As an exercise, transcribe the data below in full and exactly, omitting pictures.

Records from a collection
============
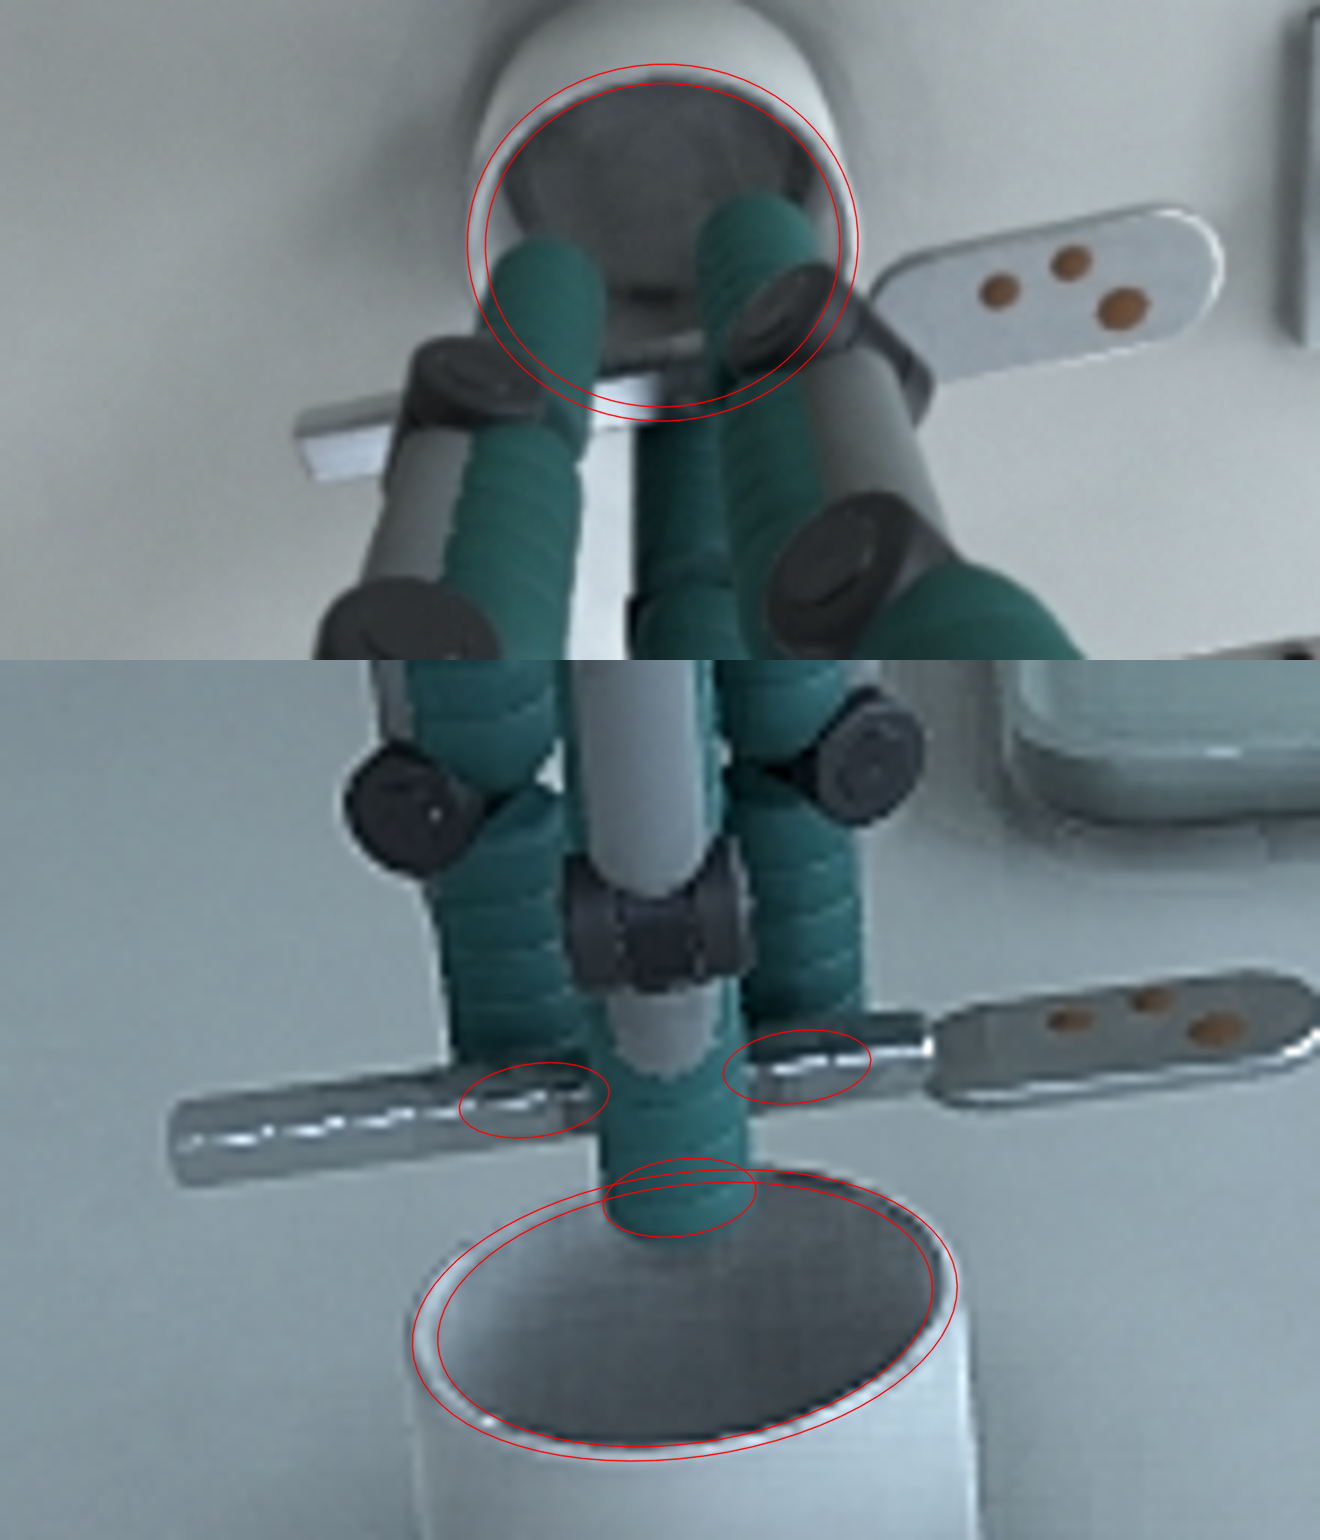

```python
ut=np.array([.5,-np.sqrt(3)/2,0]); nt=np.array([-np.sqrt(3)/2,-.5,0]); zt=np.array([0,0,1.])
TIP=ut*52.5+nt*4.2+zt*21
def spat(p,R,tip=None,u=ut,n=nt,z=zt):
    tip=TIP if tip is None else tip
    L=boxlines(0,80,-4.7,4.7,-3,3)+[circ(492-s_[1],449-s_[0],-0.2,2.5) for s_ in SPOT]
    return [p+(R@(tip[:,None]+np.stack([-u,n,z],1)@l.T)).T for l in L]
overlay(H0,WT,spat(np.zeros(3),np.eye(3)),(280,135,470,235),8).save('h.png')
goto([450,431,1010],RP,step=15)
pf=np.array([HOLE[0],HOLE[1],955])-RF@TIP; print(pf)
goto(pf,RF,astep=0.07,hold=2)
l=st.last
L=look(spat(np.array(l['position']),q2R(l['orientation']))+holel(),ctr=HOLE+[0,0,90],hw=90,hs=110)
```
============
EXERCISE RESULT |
```python
ut=np.array([.5,-np.sqrt(3)/2,0]); nt=np.array([-np.sqrt(3)/2,-.5,0]); zt=np.array([0,0,1.])
TIP=ut*52.5+nt*4.2+zt*21
def spat(p,R,tip=None,u=ut,n=nt,z=zt):
    tip=TIP if tip is None else tip
    L=boxlines(0,80,-4.7,4.7,-3,3)+[circ(492-s_[1],449-s_[0],-0.2,2.5) for s_ in SPOT]
    return [p+(R@(tip[:,None]+np.stack([-u,n,z],1)@l.T)).T for l in L]
overlay(H0,WT,spat(np.zeros(3),np.eye(3)),(280,135,470,235),8).save('h.png')
goto([450,431,1010],RP,step=15)
pf=np.array([HOLE[0],HOLE[1],955])-RF@TIP; print(pf)
goto(pf,RF,astep=0.07,hold=2)
l=st.last
L=look(spat(np.array(l['position']),q2R(l['orientation']))+holel(),ctr=HOLE+[0,0,90],hw=90,hs=110)
```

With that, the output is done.